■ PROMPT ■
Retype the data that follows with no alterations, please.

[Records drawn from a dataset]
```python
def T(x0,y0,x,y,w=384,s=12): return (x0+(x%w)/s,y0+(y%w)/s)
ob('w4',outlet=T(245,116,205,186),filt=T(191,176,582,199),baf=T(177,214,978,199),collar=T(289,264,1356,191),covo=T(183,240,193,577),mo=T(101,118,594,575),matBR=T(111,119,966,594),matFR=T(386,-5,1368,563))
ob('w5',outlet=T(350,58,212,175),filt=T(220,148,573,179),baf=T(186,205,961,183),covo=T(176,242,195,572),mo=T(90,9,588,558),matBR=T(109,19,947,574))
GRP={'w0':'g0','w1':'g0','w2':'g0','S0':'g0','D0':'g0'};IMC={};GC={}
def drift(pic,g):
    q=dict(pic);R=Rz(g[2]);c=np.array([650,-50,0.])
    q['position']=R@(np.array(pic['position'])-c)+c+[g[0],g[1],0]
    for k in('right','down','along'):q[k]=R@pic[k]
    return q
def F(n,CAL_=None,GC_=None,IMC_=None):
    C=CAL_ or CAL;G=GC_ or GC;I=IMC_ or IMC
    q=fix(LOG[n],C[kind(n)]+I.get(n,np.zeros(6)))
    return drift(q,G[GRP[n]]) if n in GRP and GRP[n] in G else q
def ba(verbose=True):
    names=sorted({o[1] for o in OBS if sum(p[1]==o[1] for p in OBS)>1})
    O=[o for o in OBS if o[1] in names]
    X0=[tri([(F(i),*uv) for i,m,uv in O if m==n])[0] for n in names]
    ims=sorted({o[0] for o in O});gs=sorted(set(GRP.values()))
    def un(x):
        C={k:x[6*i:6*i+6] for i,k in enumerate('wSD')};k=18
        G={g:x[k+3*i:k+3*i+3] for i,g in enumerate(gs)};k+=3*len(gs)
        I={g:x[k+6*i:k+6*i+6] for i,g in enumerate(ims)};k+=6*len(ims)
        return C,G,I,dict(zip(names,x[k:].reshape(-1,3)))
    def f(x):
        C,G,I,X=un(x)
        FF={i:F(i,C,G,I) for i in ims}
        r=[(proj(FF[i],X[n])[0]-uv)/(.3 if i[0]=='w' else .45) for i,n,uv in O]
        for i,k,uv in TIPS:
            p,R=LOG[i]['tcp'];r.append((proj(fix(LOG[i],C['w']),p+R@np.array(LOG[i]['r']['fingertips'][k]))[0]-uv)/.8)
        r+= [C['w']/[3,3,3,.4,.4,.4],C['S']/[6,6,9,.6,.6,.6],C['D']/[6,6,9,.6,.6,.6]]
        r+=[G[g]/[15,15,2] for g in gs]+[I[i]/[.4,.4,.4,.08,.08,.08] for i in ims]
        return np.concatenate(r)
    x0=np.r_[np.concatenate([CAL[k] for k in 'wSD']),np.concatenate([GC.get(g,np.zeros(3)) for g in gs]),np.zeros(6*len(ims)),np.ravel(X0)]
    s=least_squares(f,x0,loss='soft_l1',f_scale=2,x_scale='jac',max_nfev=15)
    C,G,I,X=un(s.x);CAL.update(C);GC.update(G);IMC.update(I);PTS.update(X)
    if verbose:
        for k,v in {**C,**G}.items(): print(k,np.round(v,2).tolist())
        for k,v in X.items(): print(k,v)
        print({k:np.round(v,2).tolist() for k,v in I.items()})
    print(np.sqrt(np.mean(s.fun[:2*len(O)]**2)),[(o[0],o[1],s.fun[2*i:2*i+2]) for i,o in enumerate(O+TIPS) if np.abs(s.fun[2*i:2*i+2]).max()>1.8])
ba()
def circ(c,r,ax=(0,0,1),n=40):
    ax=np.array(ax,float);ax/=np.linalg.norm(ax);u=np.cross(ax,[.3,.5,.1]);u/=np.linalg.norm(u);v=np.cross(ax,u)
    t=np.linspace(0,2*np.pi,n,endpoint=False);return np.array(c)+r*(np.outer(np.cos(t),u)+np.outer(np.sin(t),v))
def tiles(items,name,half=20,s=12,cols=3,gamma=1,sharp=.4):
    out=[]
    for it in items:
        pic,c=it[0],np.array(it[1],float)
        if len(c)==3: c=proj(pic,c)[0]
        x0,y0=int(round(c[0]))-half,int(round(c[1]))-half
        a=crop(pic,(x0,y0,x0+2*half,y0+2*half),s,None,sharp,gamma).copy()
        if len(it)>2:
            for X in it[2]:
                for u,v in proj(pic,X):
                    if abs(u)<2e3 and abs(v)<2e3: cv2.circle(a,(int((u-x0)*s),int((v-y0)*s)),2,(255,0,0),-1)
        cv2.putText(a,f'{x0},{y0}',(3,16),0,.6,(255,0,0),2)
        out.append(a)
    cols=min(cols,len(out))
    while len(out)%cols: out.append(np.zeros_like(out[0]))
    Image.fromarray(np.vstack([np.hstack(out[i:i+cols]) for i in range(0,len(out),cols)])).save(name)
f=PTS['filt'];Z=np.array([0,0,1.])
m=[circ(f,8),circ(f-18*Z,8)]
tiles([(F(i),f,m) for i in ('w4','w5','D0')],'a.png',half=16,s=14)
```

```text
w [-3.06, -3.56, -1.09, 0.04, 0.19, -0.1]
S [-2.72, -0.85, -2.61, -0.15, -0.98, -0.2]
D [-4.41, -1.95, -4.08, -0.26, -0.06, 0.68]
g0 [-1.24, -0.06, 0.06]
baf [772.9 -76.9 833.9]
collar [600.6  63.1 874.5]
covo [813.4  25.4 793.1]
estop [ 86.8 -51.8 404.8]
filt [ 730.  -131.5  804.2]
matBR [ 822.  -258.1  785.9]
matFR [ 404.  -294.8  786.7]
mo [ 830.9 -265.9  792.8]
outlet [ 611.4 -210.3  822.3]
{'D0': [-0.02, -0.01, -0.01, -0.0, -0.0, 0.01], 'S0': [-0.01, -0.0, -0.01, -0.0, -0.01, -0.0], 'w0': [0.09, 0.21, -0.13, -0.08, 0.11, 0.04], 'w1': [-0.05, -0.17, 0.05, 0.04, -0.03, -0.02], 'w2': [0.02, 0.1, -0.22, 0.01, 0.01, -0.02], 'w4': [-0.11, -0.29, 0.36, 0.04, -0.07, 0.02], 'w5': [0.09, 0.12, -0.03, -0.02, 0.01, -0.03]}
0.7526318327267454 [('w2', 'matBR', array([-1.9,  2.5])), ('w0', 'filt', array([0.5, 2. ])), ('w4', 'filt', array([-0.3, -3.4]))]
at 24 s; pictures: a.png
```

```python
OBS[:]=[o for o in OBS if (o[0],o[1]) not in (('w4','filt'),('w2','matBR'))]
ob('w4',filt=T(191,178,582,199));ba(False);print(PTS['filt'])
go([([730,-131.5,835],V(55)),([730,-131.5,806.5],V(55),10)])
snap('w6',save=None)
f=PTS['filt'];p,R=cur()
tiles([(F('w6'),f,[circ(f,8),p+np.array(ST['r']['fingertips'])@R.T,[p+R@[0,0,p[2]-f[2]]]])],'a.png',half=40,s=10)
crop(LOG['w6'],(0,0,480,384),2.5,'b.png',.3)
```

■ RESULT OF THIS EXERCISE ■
```python
def T(x0,y0,x,y,w=384,s=12): return (x0+(x%w)/s,y0+(y%w)/s)
ob('w4',outlet=T(245,116,205,186),filt=T(191,176,582,199),baf=T(177,214,978,199),collar=T(289,264,1356,191),covo=T(183,240,193,577),mo=T(101,118,594,575),matBR=T(111,119,966,594),matFR=T(386,-5,1368,563))
ob('w5',outlet=T(350,58,212,175),filt=T(220,148,573,179),baf=T(186,205,961,183),covo=T(176,242,195,572),mo=T(90,9,588,558),matBR=T(109,19,947,574))
GRP={'w0':'g0','w1':'g0','w2':'g0','S0':'g0','D0':'g0'};IMC={};GC={}
def drift(pic,g):
    q=dict(pic);R=Rz(g[2]);c=np.array([650,-50,0.])
    q['position']=R@(np.array(pic['position'])-c)+c+[g[0],g[1],0]
    for k in('right','down','along'):q[k]=R@pic[k]
    return q
def F(n,CAL_=None,GC_=None,IMC_=None):
    C=CAL_ or CAL;G=GC_ or GC;I=IMC_ or IMC
    q=fix(LOG[n],C[kind(n)]+I.get(n,np.zeros(6)))
    return drift(q,G[GRP[n]]) if n in GRP and GRP[n] in G else q
def ba(verbose=True):
    names=sorted({o[1] for o in OBS if sum(p[1]==o[1] for p in OBS)>1})
    O=[o for o in OBS if o[1] in names]
    X0=[tri([(F(i),*uv) for i,m,uv in O if m==n])[0] for n in names]
    ims=sorted({o[0] for o in O});gs=sorted(set(GRP.values()))
    def un(x):
        C={k:x[6*i:6*i+6] for i,k in enumerate('wSD')};k=18
        G={g:x[k+3*i:k+3*i+3] for i,g in enumerate(gs)};k+=3*len(gs)
        I={g:x[k+6*i:k+6*i+6] for i,g in enumerate(ims)};k+=6*len(ims)
        return C,G,I,dict(zip(names,x[k:].reshape(-1,3)))
    def f(x):
        C,G,I,X=un(x)
        FF={i:F(i,C,G,I) for i in ims}
        r=[(proj(FF[i],X[n])[0]-uv)/(.3 if i[0]=='w' else .45) for i,n,uv in O]
        for i,k,uv in TIPS:
            p,R=LOG[i]['tcp'];r.append((proj(fix(LOG[i],C['w']),p+R@np.array(LOG[i]['r']['fingertips'][k]))[0]-uv)/.8)
        r+= [C['w']/[3,3,3,.4,.4,.4],C['S']/[6,6,9,.6,.6,.6],C['D']/[6,6,9,.6,.6,.6]]
        r+=[G[g]/[15,15,2] for g in gs]+[I[i]/[.4,.4,.4,.08,.08,.08] for i in ims]
        return np.concatenate(r)
    x0=np.r_[np.concatenate([CAL[k] for k in 'wSD']),np.concatenate([GC.get(g,np.zeros(3)) for g in gs]),np.zeros(6*len(ims)),np.ravel(X0)]
    s=least_squares(f,x0,loss='soft_l1',f_scale=2,x_scale='jac',max_nfev=15)
    C,G,I,X=un(s.x);CAL.update(C);GC.update(G);IMC.update(I);PTS.update(X)
    if verbose:
        for k,v in {**C,**G}.items(): print(k,np.round(v,2).tolist())
        for k,v in X.items(): print(k,v)
        print({k:np.round(v,2).tolist() for k,v in I.items()})
    print(np.sqrt(np.mean(s.fun[:2*len(O)]**2)),[(o[0],o[1],s.fun[2*i:2*i+2]) for i,o in enumerate(O+TIPS) if np.abs(s.fun[2*i:2*i+2]).max()>1.8])
ba()
def circ(c,r,ax=(0,0,1),n=40):
    ax=np.array(ax,float);ax/=np.linalg.norm(ax);u=np.cross(ax,[.3,.5,.1]);u/=np.linalg.norm(u);v=np.cross(ax,u)
    t=np.linspace(0,2*np.pi,n,endpoint=False);return np.array(c)+r*(np.outer(np.cos(t),u)+np.outer(np.sin(t),v))
def tiles(items,name,half=20,s=12,cols=3,gamma=1,sharp=.4):
    out=[]
    for it in items:
        pic,c=it[0],np.array(it[1],float)
        if len(c)==3: c=proj(pic,c)[0]
        x0,y0=int(round(c[0]))-half,int(round(c[1]))-half
        a=crop(pic,(x0,y0,x0+2*half,y0+2*half),s,None,sharp,gamma).copy()
        if len(it)>2:
            for X in it[2]:
                for u,v in proj(pic,X):
                    if abs(u)<2e3 and abs(v)<2e3: cv2.circle(a,(int((u-x0)*s),int((v-y0)*s)),2,(255,0,0),-1)
        cv2.putText(a,f'{x0},{y0}',(3,16),0,.6,(255,0,0),2)
        out.append(a)
    cols=min(cols,len(out))
    while len(out)%cols: out.append(np.zeros_like(out[0]))
    Image.fromarray(np.vstack([np.hstack(out[i:i+cols]) for i in range(0,len(out),cols)])).save(name)
f=PTS['filt'];Z=np.array([0,0,1.])
m=[circ(f,8),circ(f-18*Z,8)]
tiles([(F(i),f,m) for i in ('w4','w5','D0')],'a.png',half=16,s=14)
```

```text
w [-3.06, -3.56, -1.09, 0.04, 0.19, -0.1]
S [-2.72, -0.85, -2.61, -0.15, -0.98, -0.2]
D [-4.41, -1.95, -4.08, -0.26, -0.06, 0.68]
g0 [-1.24, -0.06, 0.06]
baf [772.9 -76.9 833.9]
collar [600.6  63.1 874.5]
covo [813.4  25.4 793.1]
estop [ 86.8 -51.8 404.8]
filt [ 730.  -131.5  804.2]
matBR [ 822.  -258.1  785.9]
matFR [ 404.  -294.8  786.7]
mo [ 830.9 -265.9  792.8]
outlet [ 611.4 -210.3  822.3]
{'D0': [-0.02, -0.01, -0.01, -0.0, -0.0, 0.01], 'S0': [-0.01, -0.0, -0.01, -0.0, -0.01, -0.0], 'w0': [0.09, 0.21, -0.13, -0.08, 0.11, 0.04], 'w1': [-0.05, -0.17, 0.05, 0.04, -0.03, -0.02], 'w2': [0.02, 0.1, -0.22, 0.01, 0.01, -0.02], 'w4': [-0.11, -0.29, 0.36, 0.04, -0.07, 0.02], 'w5': [0.09, 0.12, -0.03, -0.02, 0.01, -0.03]}
0.7526318327267454 [('w2', 'matBR', array([-1.9,  2.5])), ('w0', 'filt', array([0.5, 2. ])), ('w4', 'filt', array([-0.3, -3.4]))]
at 24 s; pictures: a.png
```

```python
OBS[:]=[o for o in OBS if (o[0],o[1]) not in (('w4','filt'),('w2','matBR'))]
ob('w4',filt=T(191,178,582,199));ba(False);print(PTS['filt'])
go([([730,-131.5,835],V(55)),([730,-131.5,806.5],V(55),10)])
snap('w6',save=None)
f=PTS['filt'];p,R=cur()
tiles([(F('w6'),f,[circ(f,8),p+np.array(ST['r']['fingertips'])@R.T,[p+R@[0,0,p[2]-f[2]]]])],'a.png',half=40,s=10)
crop(LOG['w6'],(0,0,480,384),2.5,'b.png',.3)
```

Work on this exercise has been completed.